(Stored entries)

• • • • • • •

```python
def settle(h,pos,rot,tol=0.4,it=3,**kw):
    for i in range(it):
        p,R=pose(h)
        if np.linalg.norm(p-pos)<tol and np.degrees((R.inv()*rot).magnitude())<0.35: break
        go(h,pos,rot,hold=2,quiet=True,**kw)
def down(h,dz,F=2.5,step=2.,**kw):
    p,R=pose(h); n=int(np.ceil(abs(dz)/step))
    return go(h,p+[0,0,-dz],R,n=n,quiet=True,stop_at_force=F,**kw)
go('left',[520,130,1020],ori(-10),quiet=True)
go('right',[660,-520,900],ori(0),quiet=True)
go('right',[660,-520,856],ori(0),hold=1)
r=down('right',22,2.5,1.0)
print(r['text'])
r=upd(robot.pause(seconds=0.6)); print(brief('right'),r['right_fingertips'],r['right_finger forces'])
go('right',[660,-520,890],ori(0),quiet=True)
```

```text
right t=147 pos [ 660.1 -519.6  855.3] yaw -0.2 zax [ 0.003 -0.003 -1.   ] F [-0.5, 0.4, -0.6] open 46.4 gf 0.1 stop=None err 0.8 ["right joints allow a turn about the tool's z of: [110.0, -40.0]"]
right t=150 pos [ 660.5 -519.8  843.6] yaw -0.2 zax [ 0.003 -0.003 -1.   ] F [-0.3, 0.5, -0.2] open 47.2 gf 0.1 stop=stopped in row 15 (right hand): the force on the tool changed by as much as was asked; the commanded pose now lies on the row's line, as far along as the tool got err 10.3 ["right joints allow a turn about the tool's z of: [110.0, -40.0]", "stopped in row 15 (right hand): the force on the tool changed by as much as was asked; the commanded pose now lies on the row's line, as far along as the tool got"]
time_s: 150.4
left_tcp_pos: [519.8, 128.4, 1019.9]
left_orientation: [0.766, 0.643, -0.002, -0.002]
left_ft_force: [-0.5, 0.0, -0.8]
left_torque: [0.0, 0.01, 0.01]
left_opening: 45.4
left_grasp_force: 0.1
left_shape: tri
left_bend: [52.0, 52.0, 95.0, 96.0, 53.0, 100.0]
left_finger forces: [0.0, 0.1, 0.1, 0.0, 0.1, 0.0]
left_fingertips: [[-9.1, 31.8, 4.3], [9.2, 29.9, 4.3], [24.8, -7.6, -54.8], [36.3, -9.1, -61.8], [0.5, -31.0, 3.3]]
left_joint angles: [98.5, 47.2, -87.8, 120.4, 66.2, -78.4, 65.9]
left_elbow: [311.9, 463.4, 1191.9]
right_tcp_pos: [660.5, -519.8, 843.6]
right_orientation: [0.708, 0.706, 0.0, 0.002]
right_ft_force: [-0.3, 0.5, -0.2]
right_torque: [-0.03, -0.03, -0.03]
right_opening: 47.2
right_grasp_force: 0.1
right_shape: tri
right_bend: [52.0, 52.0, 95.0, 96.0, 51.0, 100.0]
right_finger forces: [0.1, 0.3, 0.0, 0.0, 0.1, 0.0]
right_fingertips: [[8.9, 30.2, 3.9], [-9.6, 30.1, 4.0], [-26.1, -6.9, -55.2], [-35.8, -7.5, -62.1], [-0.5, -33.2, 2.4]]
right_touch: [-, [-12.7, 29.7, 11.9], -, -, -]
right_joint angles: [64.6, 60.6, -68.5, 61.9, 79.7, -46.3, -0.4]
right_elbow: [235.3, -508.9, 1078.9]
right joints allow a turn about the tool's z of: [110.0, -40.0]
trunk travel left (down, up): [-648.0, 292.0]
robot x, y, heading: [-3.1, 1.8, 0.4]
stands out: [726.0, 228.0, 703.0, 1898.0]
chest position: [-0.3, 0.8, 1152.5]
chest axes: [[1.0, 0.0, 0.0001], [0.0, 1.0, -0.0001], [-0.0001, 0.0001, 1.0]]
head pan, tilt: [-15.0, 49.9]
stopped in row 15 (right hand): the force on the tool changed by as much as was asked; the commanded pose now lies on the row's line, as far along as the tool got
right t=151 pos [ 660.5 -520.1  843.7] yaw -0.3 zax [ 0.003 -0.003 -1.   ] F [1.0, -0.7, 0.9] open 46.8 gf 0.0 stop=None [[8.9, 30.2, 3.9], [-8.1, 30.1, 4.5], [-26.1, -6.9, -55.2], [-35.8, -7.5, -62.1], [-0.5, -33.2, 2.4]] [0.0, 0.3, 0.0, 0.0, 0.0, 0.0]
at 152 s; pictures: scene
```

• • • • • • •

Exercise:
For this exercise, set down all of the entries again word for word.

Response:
```python
def settle(h,pos,rot,tol=0.4,it=3,**kw):
    for i in range(it):
        p,R=pose(h)
        if np.linalg.norm(p-pos)<tol and np.degrees((R.inv()*rot).magnitude())<0.35: break
        go(h,pos,rot,hold=2,quiet=True,**kw)
def down(h,dz,F=2.5,step=2.,**kw):
    p,R=pose(h); n=int(np.ceil(abs(dz)/step))
    return go(h,p+[0,0,-dz],R,n=n,quiet=True,stop_at_force=F,**kw)
go('left',[520,130,1020],ori(-10),quiet=True)
go('right',[660,-520,900],ori(0),quiet=True)
go('right',[660,-520,856],ori(0),hold=1)
r=down('right',22,2.5,1.0)
print(r['text'])
r=upd(robot.pause(seconds=0.6)); print(brief('right'),r['right_fingertips'],r['right_finger forces'])
go('right',[660,-520,890],ori(0),quiet=True)
```

```text
right t=147 pos [ 660.1 -519.6  855.3] yaw -0.2 zax [ 0.003 -0.003 -1.   ] F [-0.5, 0.4, -0.6] open 46.4 gf 0.1 stop=None err 0.8 ["right joints allow a turn about the tool's z of: [110.0, -40.0]"]
right t=150 pos [ 660.5 -519.8  843.6] yaw -0.2 zax [ 0.003 -0.003 -1.   ] F [-0.3, 0.5, -0.2] open 47.2 gf 0.1 stop=stopped in row 15 (right hand): the force on the tool changed by as much as was asked; the commanded pose now lies on the row's line, as far along as the tool got err 10.3 ["right joints allow a turn about the tool's z of: [110.0, -40.0]", "stopped in row 15 (right hand): the force on the tool changed by as much as was asked; the commanded pose now lies on the row's line, as far along as the tool got"]
time_s: 150.4
left_tcp_pos: [519.8, 128.4, 1019.9]
left_orientation: [0.766, 0.643, -0.002, -0.002]
left_ft_force: [-0.5, 0.0, -0.8]
left_torque: [0.0, 0.01, 0.01]
left_opening: 45.4
left_grasp_force: 0.1
left_shape: tri
left_bend: [52.0, 52.0, 95.0, 96.0, 53.0, 100.0]
left_finger forces: [0.0, 0.1, 0.1, 0.0, 0.1, 0.0]
left_fingertips: [[-9.1, 31.8, 4.3], [9.2, 29.9, 4.3], [24.8, -7.6, -54.8], [36.3, -9.1, -61.8], [0.5, -31.0, 3.3]]
left_joint angles: [98.5, 47.2, -87.8, 120.4, 66.2, -78.4, 65.9]
left_elbow: [311.9, 463.4, 1191.9]
right_tcp_pos: [660.5, -519.8, 843.6]
right_orientation: [0.708, 0.706, 0.0, 0.002]
right_ft_force: [-0.3, 0.5, -0.2]
right_torque: [-0.03, -0.03, -0.03]
right_opening: 47.2
right_grasp_force: 0.1
right_shape: tri
right_bend: [52.0, 52.0, 95.0, 96.0, 51.0, 100.0]
right_finger forces: [0.1, 0.3, 0.0, 0.0, 0.1, 0.0]
right_fingertips: [[8.9, 30.2, 3.9], [-9.6, 30.1, 4.0], [-26.1, -6.9, -55.2], [-35.8, -7.5, -62.1], [-0.5, -33.2, 2.4]]
right_touch: [-, [-12.7, 29.7, 11.9], -, -, -]
right_joint angles: [64.6, 60.6, -68.5, 61.9, 79.7, -46.3, -0.4]
right_elbow: [235.3, -508.9, 1078.9]
right joints allow a turn about the tool's z of: [110.0, -40.0]
trunk travel left (down, up): [-648.0, 292.0]
robot x, y, heading: [-3.1, 1.8, 0.4]
stands out: [726.0, 228.0, 703.0, 1898.0]
chest position: [-0.3, 0.8, 1152.5]
chest axes: [[1.0, 0.0, 0.0001], [0.0, 1.0, -0.0001], [-0.0001, 0.0001, 1.0]]
head pan, tilt: [-15.0, 49.9]
stopped in row 15 (right hand): the force on the tool changed by as much as was asked; the commanded pose now lies on the row's line, as far along as the tool got
right t=151 pos [ 660.5 -520.1  843.7] yaw -0.3 zax [ 0.003 -0.003 -1.   ] F [1.0, -0.7, 0.9] open 46.8 gf 0.0 stop=None [[8.9, 30.2, 3.9], [-8.1, 30.1, 4.5], [-26.1, -6.9, -55.2], [-35.8, -7.5, -62.1], [-0.5, -33.2, 2.4]] [0.0, 0.3, 0.0, 0.0, 0.0, 0.0]
at 152 s; pictures: scene
```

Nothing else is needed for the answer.